There is also another possibility, remote but much more serious. The
Greenland and Antarctic ice cores and other evidence show that for the past
several million years, severe glaciation has almost always afflicted our
planet.

The bleak truth is that, under normal conditions, most of North America and
Europe are buried under about 1.5km of ice. This bitterly frigid climate is
interrupted occasionally by brief warm interglacials, typically lasting less
than 10,000 years.

The interglacial we have enjoyed throughout recorded human history, called
the Holocene, began 11,000 years ago, so the ice is overdue. We also know
that glaciation can occur quickly: the required decline in global
temperature is about 12C and it can happen in 20 years.

The next descent into an ice age is inevitable but may not happen for
another 1000 years. On the other hand, it must be noted that the cooling in
2007 was even faster than in typical glacial transitions. If it continued
for 20 years, the temperature would be 14C cooler in 2027.

By then, most of the advanced nations would have ceased to exist, vanishing
under the ice, and the rest of the world would be faced with a catastrophe
beyond imagining.

Australia may escape total annihilation but would surely be overrun by
millions of refugees. Once the glaciation starts, it will last 1000
centuries, an incomprehensible stretch of time.

If the ice age is coming, there is a small chance that we could prevent or
at least delay the transition, if we are prepared to take action soon enough
and on a large enough scale.

For example: We could gather all the bulldozers in the world and use them to
dirty the snow in Canada and Siberia in the hope of reducing the reflectance
so as to absorb more warmth from the sun.

We also may be able to release enormous floods of methane (a potent
greenhouse gas) from the hydrates under the Arctic permafrost and on the
continental shelves, perhaps using nuclear weapons to destabilise the
deposits.

We cannot really know, but my guess is that the odds are at least 50-50 that
we will see significant cooling rather than warming in coming decades.

The probability that we are witnessing the onset of a real ice age is much
less, perhaps one in 500, but not totally negligible.

All those urging action to curb global warming need to take off the blinkers
and give some thought to what we should do if we are facing global cooling
instead.

It will be difficult for people to face the truth when their reputations,
careers, government grants or hopes for social change depend on global
warming, but the fate of civilisation may be at stake.

In the famous words of Oliver Cromwell, "I beseech you, in the bowels of
Christ, think it possible you may be mistaken."

Phil Chapman is a geophysicist and astronautical engineer who lives in San
Francisco.
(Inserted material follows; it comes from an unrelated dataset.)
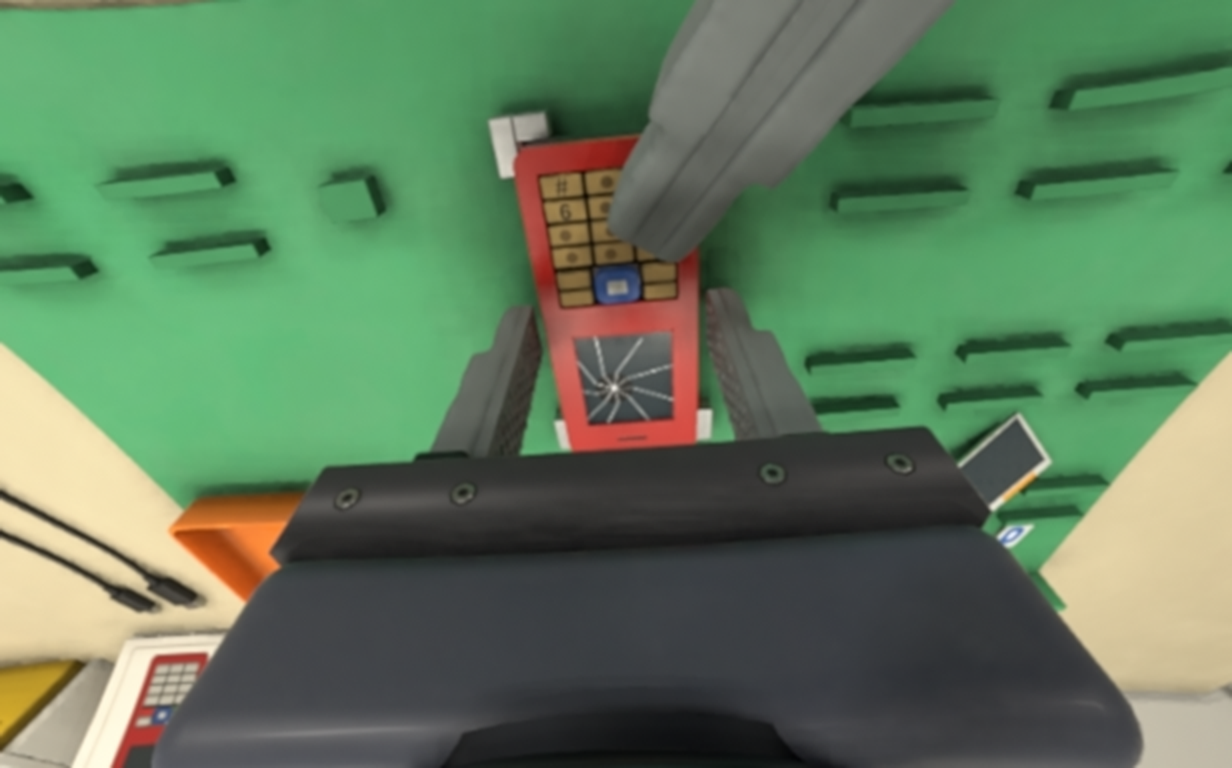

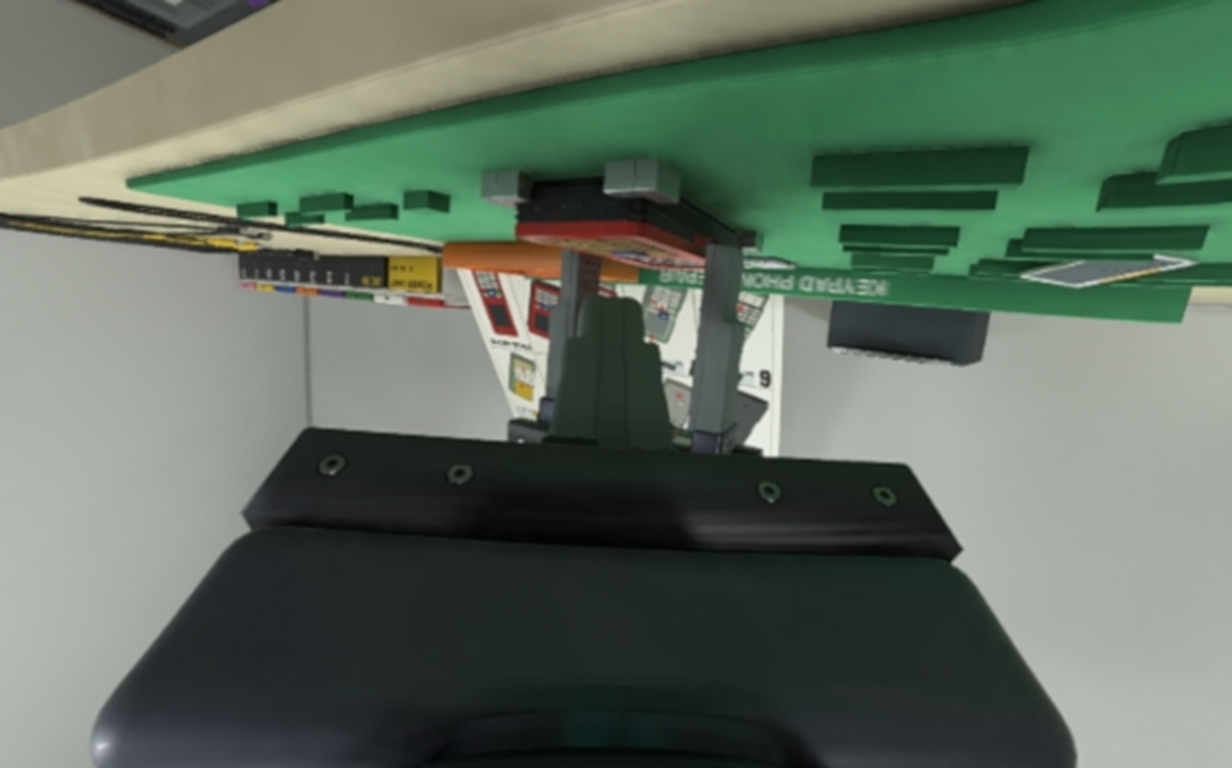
He was the first Australian to become a NASA astronaut.
scottsoperson - 24 Apr 2008 05:38 GMT
repubs don't believe the national academy of sciences.
drunknasasin@gmail.com - 24 Apr 2008 05:48 GMT
> repubs don't believe the national academy of sciences.

And Dems believe everything they hear.  The problem is that both
groups are such lemmings for their party they can't think
individually.

Take an anthro class, and you'll see that ice age trends do happen
regularly and from what I learned we are a little overdue for one.
Also what fossil records show is that a warming trend occurs right
before an ice age.

The main part I take issue with the Science vs Christianity is that
politics takes over intelligent thinking ruining any chance of an deep
and more meaningful discussion on things.  Plus, how long has man been
studying weather patterns?  How long has the earth been around?  Less
than 100 years of study for a planet that's over 40,000 years old.  I
think that more data needs to be input to really determine the true
cause of this warming trend.

Last point.  Winters have been longer too, which means there's an
equal and opposite cooling effect in the winter time.  In Seattle, we
just got snow this past weekend.  What's the significance?  It hardly
ever snows in the winter to begin with.  It gets cooler much sooner
and stays cooler much longer.  Spring and Fall are all but
eliminated.  That would suggest that perhaps something geographic is
involved too.

I'd like to change the title to "Political Shills are Morons".  Don't
be afraid to disagree with people you vote for, and "Friends Don't
friends vote straight ticket".  Our political system actually works
better with balance, well at least at one time it did.
scottsoperson - 24 Apr 2008 05:57 GMT
do you think that the national academy of sciences are lemmings?
drunknasasin@gmail.com - 24 Apr 2008 06:28 GMT
> do you think that the national academy of sciences are lemmings?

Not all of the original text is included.